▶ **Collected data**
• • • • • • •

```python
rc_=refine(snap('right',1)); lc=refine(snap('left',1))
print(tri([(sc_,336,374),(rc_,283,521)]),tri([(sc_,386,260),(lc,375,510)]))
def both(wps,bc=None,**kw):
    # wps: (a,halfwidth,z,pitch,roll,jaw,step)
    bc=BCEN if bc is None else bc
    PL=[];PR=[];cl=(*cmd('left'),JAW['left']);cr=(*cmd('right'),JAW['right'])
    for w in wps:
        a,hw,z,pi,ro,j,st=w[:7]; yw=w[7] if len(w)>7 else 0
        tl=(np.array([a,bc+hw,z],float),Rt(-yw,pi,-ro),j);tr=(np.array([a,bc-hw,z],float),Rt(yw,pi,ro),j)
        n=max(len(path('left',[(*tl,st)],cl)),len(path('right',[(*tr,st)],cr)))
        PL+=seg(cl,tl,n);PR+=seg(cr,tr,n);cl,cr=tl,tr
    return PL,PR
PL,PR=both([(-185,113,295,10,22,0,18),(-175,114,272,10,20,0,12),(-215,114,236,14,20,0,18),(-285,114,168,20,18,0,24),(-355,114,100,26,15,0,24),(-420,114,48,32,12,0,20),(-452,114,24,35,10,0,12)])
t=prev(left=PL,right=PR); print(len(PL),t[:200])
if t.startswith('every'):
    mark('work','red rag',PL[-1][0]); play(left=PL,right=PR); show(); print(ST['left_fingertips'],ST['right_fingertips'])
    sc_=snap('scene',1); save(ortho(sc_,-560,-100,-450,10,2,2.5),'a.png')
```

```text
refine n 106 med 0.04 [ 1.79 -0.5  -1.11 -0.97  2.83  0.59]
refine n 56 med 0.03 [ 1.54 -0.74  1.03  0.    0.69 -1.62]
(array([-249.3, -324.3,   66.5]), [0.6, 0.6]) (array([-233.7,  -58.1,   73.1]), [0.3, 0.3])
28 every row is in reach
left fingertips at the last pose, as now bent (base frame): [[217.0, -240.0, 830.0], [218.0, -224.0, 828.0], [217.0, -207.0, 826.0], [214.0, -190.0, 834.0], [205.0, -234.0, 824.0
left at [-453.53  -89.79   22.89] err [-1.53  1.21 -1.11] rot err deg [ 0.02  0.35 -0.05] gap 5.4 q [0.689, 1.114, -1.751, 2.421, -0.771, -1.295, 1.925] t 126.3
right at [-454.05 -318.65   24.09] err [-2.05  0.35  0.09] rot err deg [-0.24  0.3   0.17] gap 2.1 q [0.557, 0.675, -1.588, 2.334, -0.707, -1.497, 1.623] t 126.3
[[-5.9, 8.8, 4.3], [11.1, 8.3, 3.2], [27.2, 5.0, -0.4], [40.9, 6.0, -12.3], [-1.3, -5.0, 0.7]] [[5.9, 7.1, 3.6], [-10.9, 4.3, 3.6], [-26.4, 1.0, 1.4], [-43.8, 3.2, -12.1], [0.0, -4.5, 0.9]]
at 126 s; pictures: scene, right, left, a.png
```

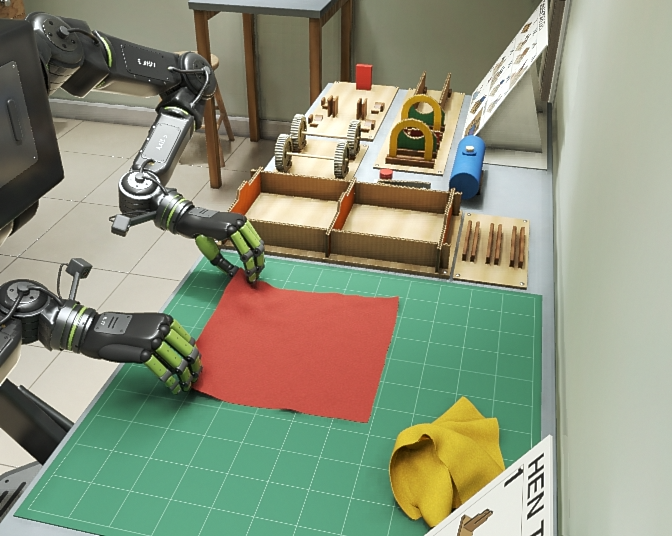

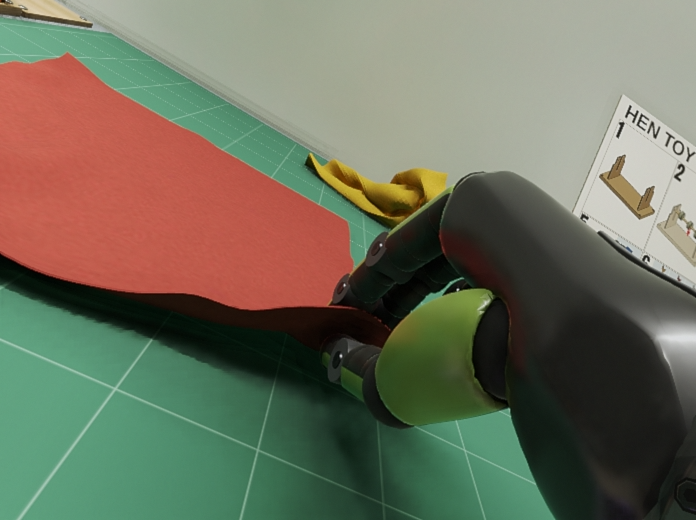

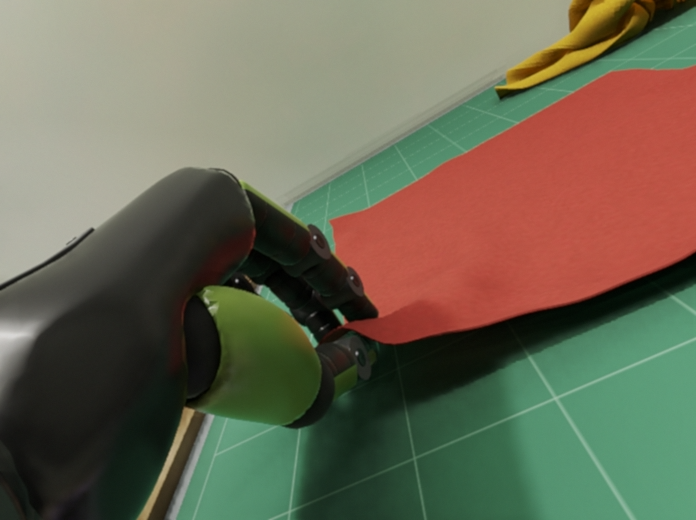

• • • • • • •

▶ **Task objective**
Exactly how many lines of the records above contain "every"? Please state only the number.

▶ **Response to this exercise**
2